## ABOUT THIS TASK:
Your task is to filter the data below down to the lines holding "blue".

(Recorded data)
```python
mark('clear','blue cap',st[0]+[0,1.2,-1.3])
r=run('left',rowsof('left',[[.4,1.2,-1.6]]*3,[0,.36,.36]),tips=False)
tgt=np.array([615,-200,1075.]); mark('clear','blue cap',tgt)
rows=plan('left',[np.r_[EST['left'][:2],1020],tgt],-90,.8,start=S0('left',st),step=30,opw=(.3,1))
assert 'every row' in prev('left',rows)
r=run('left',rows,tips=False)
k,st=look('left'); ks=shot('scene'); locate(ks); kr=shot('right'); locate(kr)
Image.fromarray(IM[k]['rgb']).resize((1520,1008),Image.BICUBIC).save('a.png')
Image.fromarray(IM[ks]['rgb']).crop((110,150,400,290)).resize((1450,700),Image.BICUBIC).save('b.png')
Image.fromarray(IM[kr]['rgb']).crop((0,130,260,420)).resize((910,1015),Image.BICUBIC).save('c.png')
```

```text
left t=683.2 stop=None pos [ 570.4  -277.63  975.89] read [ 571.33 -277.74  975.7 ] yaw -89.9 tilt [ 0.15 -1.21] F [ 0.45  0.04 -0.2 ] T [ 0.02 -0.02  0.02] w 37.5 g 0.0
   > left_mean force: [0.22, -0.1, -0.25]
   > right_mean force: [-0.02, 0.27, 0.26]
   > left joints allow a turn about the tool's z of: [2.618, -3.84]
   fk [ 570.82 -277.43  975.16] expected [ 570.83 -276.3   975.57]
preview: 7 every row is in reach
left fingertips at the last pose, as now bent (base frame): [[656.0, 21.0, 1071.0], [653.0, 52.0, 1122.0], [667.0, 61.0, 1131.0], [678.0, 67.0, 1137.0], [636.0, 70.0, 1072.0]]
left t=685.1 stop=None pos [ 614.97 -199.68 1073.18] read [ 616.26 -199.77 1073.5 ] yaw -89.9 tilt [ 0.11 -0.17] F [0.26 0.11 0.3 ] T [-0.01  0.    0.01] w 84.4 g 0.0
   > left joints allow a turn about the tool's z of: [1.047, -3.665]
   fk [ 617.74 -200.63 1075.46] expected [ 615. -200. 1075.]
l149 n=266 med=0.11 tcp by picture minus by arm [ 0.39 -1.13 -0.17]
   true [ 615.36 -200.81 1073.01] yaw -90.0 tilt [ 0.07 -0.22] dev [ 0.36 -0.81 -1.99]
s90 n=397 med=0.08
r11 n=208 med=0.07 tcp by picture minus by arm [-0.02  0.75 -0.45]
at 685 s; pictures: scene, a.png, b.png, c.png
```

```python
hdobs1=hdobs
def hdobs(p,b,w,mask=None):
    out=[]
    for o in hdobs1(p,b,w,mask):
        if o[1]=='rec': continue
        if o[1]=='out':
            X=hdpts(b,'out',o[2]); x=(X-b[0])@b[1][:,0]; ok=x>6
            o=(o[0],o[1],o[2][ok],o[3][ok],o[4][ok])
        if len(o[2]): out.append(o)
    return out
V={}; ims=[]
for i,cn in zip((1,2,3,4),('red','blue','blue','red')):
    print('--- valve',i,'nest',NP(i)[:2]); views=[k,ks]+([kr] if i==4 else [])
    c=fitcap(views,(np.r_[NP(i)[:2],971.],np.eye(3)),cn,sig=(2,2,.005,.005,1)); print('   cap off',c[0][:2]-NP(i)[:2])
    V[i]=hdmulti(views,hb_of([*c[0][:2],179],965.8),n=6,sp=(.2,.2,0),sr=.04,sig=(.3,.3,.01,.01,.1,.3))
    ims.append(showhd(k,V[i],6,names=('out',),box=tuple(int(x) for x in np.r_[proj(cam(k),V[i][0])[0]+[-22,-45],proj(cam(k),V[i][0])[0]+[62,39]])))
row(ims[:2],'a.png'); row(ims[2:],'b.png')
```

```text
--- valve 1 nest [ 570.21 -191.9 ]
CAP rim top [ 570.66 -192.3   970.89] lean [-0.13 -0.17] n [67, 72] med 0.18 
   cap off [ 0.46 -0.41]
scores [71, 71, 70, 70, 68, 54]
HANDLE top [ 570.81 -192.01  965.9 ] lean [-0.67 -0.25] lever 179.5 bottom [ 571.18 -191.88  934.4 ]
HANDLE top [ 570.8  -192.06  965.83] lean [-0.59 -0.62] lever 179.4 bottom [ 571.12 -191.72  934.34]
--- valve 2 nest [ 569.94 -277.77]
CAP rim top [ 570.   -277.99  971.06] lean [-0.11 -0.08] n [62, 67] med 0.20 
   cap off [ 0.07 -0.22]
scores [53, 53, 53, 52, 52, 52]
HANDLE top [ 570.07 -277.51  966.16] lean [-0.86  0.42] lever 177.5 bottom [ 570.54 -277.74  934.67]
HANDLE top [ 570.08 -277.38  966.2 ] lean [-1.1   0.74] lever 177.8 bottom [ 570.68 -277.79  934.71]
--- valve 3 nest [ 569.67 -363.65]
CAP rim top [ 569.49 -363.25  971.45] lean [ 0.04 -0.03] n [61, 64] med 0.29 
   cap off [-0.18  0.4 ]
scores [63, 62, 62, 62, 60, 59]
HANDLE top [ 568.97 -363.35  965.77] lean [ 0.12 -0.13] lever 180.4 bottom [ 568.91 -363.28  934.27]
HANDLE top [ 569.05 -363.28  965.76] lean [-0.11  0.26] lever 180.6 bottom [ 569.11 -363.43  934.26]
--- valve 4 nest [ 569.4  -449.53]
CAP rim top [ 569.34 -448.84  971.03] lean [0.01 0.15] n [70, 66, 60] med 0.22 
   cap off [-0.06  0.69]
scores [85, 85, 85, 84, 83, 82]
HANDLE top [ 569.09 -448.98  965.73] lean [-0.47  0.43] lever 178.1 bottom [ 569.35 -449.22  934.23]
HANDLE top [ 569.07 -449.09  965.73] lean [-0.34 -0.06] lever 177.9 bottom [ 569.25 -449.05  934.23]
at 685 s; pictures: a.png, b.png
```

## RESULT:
mark('clear','blue cap',st[0]+[0,1.2,-1.3])
tgt=np.array([615,-200,1075.]); mark('clear','blue cap',tgt)
for i,cn in zip((1,2,3,4),('red','blue','blue','red')):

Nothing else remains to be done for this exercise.